This work addresses the challenge of training binary neural networks with the non-differentiable Heaviside activation function, which impedes stable optimization via gradient-based methods. The authors propose a novel smooth approximation, termed HTAF, constructed through a composite of sigmoid and hyperbolic tangent functions. HTAF exhibits both high gradient magnitude near zero and slow tail decay, enabling effective optimization with standard gradient descent. Notably, HTAF is employed for the first time to build an interpretable Implicit Concept Bottleneck Model (ICBM), facilitating stable discretization in spiking neural networks, binary networks, and deep Heaviside networks. Experiments demonstrate that the proposed approach achieves competitive or superior predictive performance across multiple architectures and image datasets while significantly enhancing the stability of discrete feature learning compared to existing standard models.

Activation functions play a central role in neural networks by shaping internal representations.

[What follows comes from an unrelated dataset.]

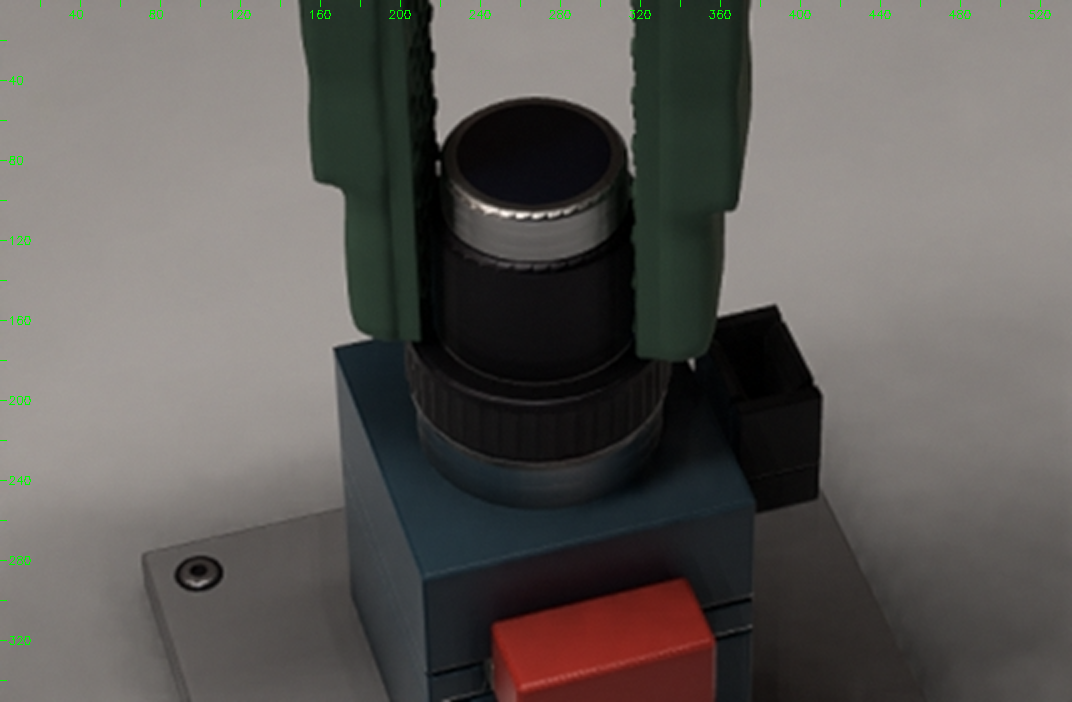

Recently, learning binary activation representations has attracted significant attention due to their advantages in computational and memory efficiency, as well as interpretability. However, training neural networks with Heaviside activations remains challenging, as their non-differentiability obstructs standard gradient-based optimization. In this paper, we propose Heavy Tailed Activation Function (HTAF), a smooth approximation to the Heaviside function that enables stable training with gradient-based optimization. We construct HTAF as a sigmoid hyperbolic tangent composite function and theoretically show that it maintains a large gradient mass around zero inputs while exhibiting slower gradient decay in the tail regions. We show that Spiking Neural Networks, Binary Neural Networks and Deep Heaviside neural Networks can be trained stably using HTAF with gradient-based optimization. Finally, we introduce Implicit Concept Bottleneck Models (ICBMs), an interpretable image model that leverages HTAF to induce discrete feature representations. Extensive experiments across various architectures and image datasets demonstrate that ICBM enables stable discretization while achieving prediction performance comparable to or better than standard models.